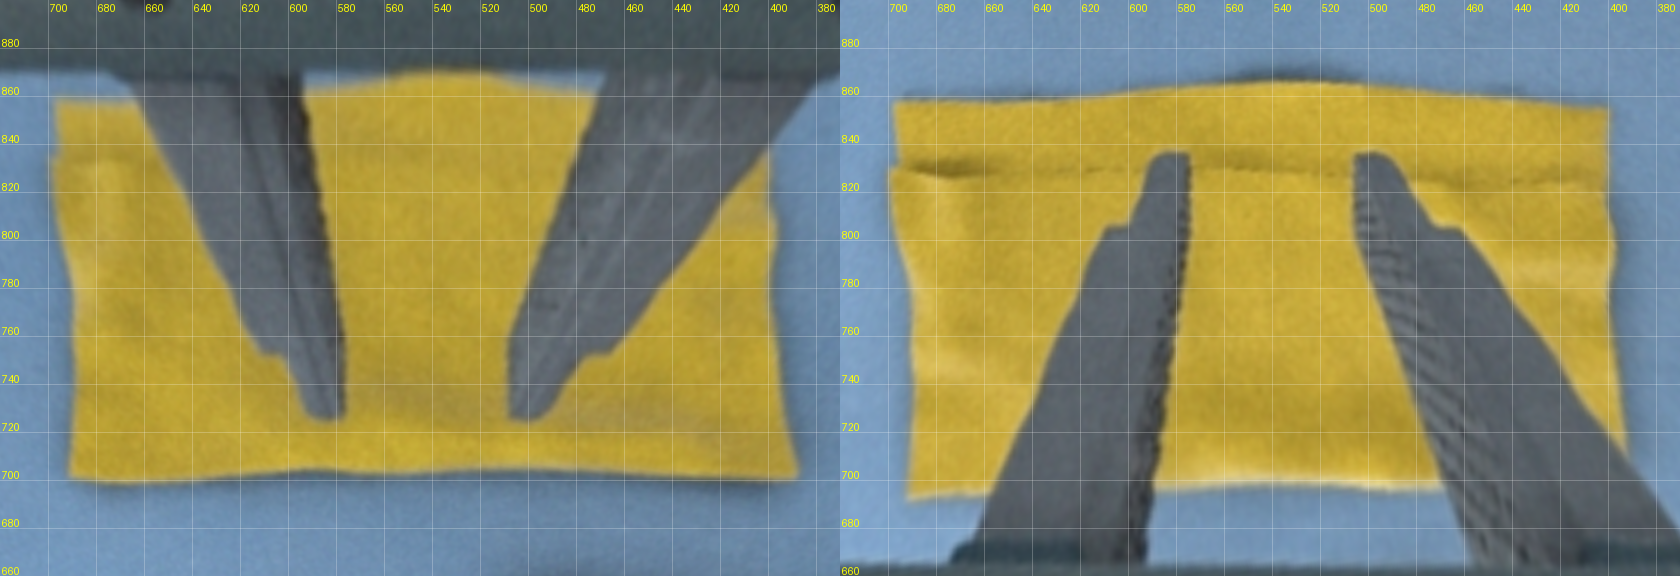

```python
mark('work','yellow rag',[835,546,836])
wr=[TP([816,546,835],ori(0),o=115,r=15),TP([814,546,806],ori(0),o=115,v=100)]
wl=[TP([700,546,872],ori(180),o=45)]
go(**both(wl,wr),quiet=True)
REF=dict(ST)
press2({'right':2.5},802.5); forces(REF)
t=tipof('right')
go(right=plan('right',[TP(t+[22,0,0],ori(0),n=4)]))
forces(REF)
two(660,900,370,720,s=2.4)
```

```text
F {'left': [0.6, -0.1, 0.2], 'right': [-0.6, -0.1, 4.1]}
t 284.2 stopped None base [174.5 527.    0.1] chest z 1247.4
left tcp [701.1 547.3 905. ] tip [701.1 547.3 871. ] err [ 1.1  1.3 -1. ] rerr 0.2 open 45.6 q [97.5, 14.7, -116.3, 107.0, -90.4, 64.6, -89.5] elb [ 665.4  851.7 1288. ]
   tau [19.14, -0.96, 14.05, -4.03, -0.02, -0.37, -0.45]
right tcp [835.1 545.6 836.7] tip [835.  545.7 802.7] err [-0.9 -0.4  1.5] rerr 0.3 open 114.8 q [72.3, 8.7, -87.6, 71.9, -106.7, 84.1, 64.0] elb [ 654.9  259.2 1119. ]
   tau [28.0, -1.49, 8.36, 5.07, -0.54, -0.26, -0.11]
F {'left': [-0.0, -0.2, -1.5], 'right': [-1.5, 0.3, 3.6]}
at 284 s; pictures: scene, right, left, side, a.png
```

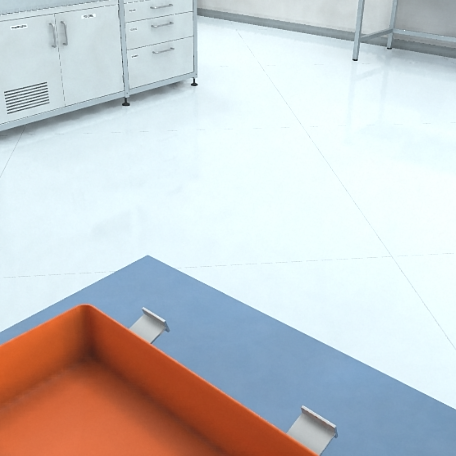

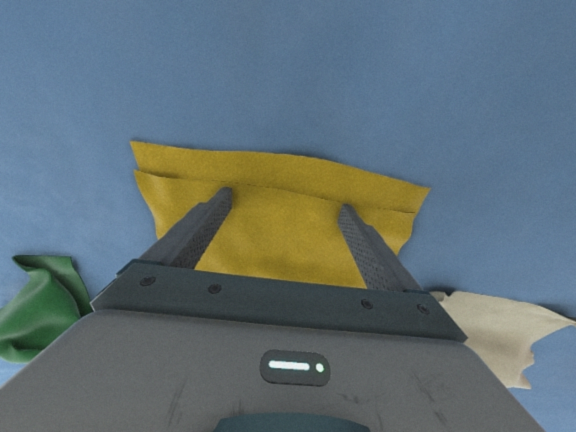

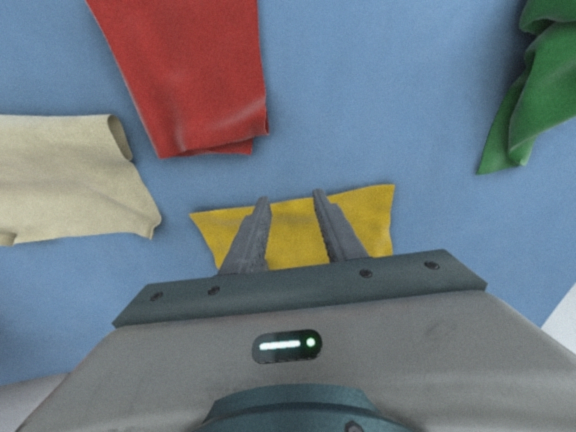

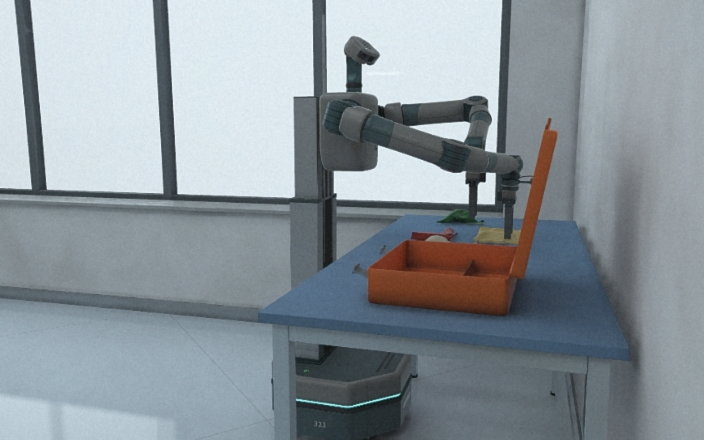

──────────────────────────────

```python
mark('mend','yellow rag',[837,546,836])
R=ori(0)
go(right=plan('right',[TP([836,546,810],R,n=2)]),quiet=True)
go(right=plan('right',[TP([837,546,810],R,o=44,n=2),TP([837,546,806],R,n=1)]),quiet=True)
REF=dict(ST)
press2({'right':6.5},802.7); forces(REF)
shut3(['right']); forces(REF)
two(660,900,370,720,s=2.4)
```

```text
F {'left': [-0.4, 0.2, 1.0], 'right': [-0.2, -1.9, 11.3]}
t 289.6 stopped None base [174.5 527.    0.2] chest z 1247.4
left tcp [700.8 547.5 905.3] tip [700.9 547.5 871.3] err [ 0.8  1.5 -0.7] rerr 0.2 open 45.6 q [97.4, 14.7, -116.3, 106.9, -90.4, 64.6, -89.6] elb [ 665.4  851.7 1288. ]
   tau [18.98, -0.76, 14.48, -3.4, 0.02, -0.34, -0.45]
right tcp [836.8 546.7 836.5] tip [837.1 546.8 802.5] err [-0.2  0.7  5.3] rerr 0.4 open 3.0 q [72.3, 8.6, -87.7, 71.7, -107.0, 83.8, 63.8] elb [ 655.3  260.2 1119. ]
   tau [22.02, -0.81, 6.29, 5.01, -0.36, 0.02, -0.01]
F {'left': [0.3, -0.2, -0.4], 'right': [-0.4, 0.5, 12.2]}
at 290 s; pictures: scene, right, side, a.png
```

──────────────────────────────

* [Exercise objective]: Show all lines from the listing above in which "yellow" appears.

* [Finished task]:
mark('work','yellow rag',[835,546,836])
mark('mend','yellow rag',[837,546,836])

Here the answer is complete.